At the COP26 opening ceremony, the prime minister will say humanity has “long since run down the clock on climate change”, warning that if we don’t get serious today, “it will be too late for our children to do so tomorrow”.
Mr Johnson will call for action from the audience of more than 120 world leaders on “coal, cars, cash and trees” – his signature shorthand for four priority areas for COP26. They roughly translate to phasing out coal, accelerating the transition to electric vehicles and ending deforestation, as well as stumping up climate finance to help developing nations on the frontline of the climate crisis.
The prime minister will use his speech in Glasgow to announce a further £1bn of UK aid for climate finance over a five years, bringing the total to a “world-leading” £12.6bn by 2025 – subject to the economy growing as forecast.

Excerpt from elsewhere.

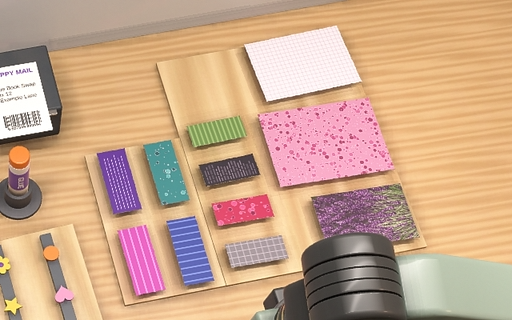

Environmentalists welcomed the new funding for climate finance, a longstanding thorny issue in negotiations, but said the figure was overshadowed by earlier UK cuts to foreign aid.
Tom Burke, chairman and co-founder of think tank E3G, said: “this looks much more like managing today’s headlines than managing the climate crisis.”
Richard Black, senior associate at ECIU, said the proviso on economic growth may “strike the poorest countries on Earth as deeply ironic” given they need climate finance precisely because their own economies are suffering from climate change impacts driven by emissions from developed countries.
He also said that France, Germany and Japan are already providing greater sums than the UK, “and this relatively small increase won’t change that”.
Last week a report revealed that developed countries would not mobilise the $100bn goal for public and private finance until 2023.
World leaders will also today hear from Prince Charles, who will call for a “war-like footing” to tackle the climate crisis, and Sir David Attenborough, who has described these talks as the last chance to prevent “runaway” global warming.
Leaders will then throughout Monday and Tuesday deliver statements on their own climate action. These announcements will provide the fuel to see through the rest of the talks over the next two weeks, as negotiators and ministers seek side deals on things like phasing out coal or financing adaptation, which means helping poor countries with the infrastructure to cope with the impacts of global heating.
It is expected that we will hear statements from US President Joe Biden, Charles Michel, president of the European Council, Ursula von der Leyen, president of the European Commission, Indonesian President Joko Widodo, French President Emmanuel Macron and Turkey’s President Recep Tayyip Erdoğan, among many others.
Momentum going into the talks was modestly boosted by the G20 meeting over the weekend, where 20 major economies agreed to end international coal finance this year, following similar commitments by G7, South Korea, Japan, China, and OECD.
There was also a new stronger consensus about the need to limit warming to 1.5C rather than a previous upper limit of 2C.
Science has recently become even clearer that we will still experience extreme weather and human suffering even at 1.5C and that we should therefore keep warming as low as possible and under the lower limit. The world is currently on track for 2.2-2.7C of warming.
However the G20 was less clear on how they would phase out fossil fuel subsidies and domestic coal use, or how they would mobilise climate finance.
Alex Scott, E3G’s climate diplomacy lead, called the agreement on 1.5C “significant”, saying it gives a “clear sense of direction” for COP26. But she said they hardly made it “crystal clear” how these promises would be put into practice, making it difficult for COP negotiators come up with the answers.